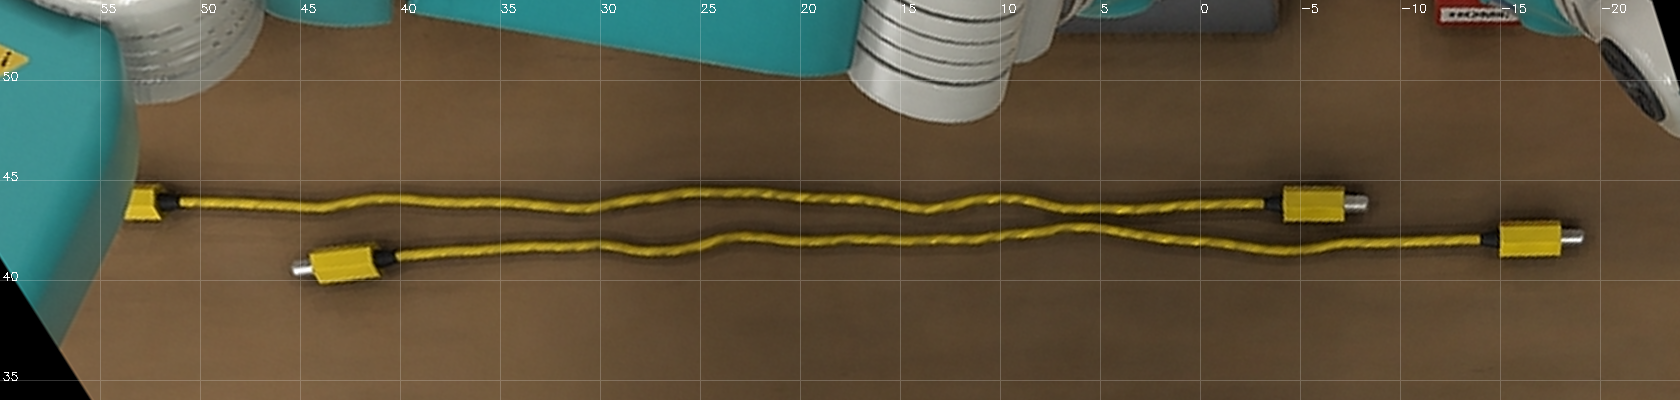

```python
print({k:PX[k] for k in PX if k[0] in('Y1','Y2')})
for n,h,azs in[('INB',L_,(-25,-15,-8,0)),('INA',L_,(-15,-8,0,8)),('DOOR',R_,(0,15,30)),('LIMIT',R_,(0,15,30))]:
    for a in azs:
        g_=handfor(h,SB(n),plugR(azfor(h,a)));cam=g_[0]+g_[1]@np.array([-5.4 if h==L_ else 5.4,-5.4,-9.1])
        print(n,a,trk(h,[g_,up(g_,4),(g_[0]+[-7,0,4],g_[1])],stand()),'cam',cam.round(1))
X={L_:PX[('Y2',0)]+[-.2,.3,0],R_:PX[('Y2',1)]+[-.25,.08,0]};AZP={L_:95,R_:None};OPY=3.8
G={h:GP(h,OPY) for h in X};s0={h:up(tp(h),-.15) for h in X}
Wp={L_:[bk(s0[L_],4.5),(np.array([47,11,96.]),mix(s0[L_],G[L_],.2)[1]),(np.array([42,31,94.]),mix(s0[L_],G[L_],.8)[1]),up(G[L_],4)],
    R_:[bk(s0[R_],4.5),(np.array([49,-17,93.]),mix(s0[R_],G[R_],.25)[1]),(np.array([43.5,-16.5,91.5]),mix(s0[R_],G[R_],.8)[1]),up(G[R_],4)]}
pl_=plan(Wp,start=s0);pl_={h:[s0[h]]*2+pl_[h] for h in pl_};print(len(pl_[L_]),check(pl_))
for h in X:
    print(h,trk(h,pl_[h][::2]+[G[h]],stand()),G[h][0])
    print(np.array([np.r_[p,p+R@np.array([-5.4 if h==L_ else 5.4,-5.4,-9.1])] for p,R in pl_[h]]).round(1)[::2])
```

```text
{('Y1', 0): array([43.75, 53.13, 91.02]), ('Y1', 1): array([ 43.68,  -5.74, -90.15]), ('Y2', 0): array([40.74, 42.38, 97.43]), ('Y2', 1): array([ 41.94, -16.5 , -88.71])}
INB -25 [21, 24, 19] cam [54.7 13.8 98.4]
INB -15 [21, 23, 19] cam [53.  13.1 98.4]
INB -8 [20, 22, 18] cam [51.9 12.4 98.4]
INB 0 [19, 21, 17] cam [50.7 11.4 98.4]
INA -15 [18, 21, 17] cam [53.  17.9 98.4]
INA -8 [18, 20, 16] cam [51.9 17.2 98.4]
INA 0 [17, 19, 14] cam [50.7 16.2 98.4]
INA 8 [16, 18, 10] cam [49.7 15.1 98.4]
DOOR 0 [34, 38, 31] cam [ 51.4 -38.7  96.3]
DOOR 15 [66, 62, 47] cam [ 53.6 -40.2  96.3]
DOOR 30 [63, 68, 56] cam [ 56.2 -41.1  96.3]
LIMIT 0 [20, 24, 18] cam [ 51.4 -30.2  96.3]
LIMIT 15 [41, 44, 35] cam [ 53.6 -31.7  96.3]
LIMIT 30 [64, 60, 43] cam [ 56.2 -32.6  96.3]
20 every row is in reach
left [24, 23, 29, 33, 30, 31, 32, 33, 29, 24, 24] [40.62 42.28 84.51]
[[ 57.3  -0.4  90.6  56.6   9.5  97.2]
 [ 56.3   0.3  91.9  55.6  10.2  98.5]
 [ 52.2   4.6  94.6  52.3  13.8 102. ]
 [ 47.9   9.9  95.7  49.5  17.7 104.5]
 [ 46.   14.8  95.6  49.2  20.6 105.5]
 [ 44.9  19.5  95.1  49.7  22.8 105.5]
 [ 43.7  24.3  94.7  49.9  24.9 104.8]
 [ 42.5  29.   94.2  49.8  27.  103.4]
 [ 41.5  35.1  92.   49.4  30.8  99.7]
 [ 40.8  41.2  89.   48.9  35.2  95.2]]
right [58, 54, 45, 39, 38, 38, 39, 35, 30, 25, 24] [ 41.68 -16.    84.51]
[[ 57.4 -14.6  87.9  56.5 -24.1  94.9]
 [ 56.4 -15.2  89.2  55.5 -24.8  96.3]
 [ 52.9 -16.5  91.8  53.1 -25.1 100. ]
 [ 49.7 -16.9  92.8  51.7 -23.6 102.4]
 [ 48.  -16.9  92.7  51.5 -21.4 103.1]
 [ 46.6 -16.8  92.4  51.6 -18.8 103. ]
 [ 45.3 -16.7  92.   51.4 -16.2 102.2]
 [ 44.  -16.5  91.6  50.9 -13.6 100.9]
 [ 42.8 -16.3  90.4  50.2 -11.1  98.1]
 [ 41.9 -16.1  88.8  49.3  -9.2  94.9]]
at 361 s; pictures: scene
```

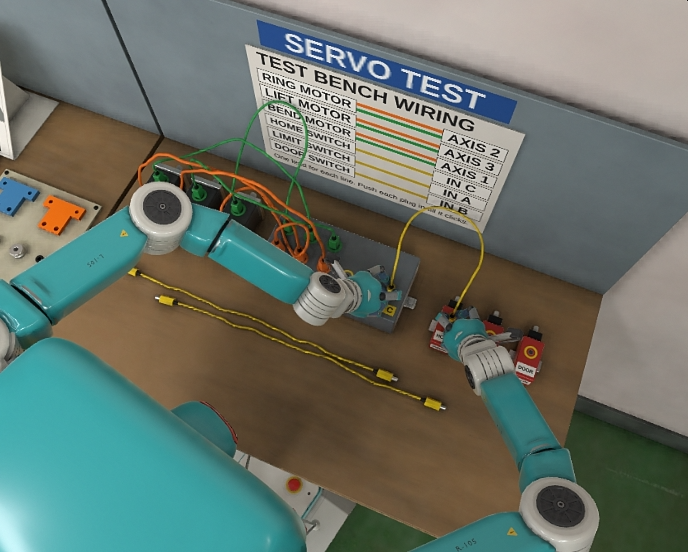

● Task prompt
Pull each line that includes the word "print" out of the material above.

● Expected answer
print({k:PX[k] for k in PX if k[0] in('Y1','Y2')})
        print(n,a,trk(h,[g_,up(g_,4),(g_[0]+[-7,0,4],g_[1])],stand()),'cam',cam.round(1))
pl_=plan(Wp,start=s0);pl_={h:[s0[h]]*2+pl_[h] for h in pl_};print(len(pl_[L_]),check(pl_))
    print(h,trk(h,pl_[h][::2]+[G[h]],stand()),G[h][0])
    print(np.array([np.r_[p,p+R@np.array([-5.4 if h==L_ else 5.4,-5.4,-9.1])] for p,R in pl_[h]]).round(1)[::2])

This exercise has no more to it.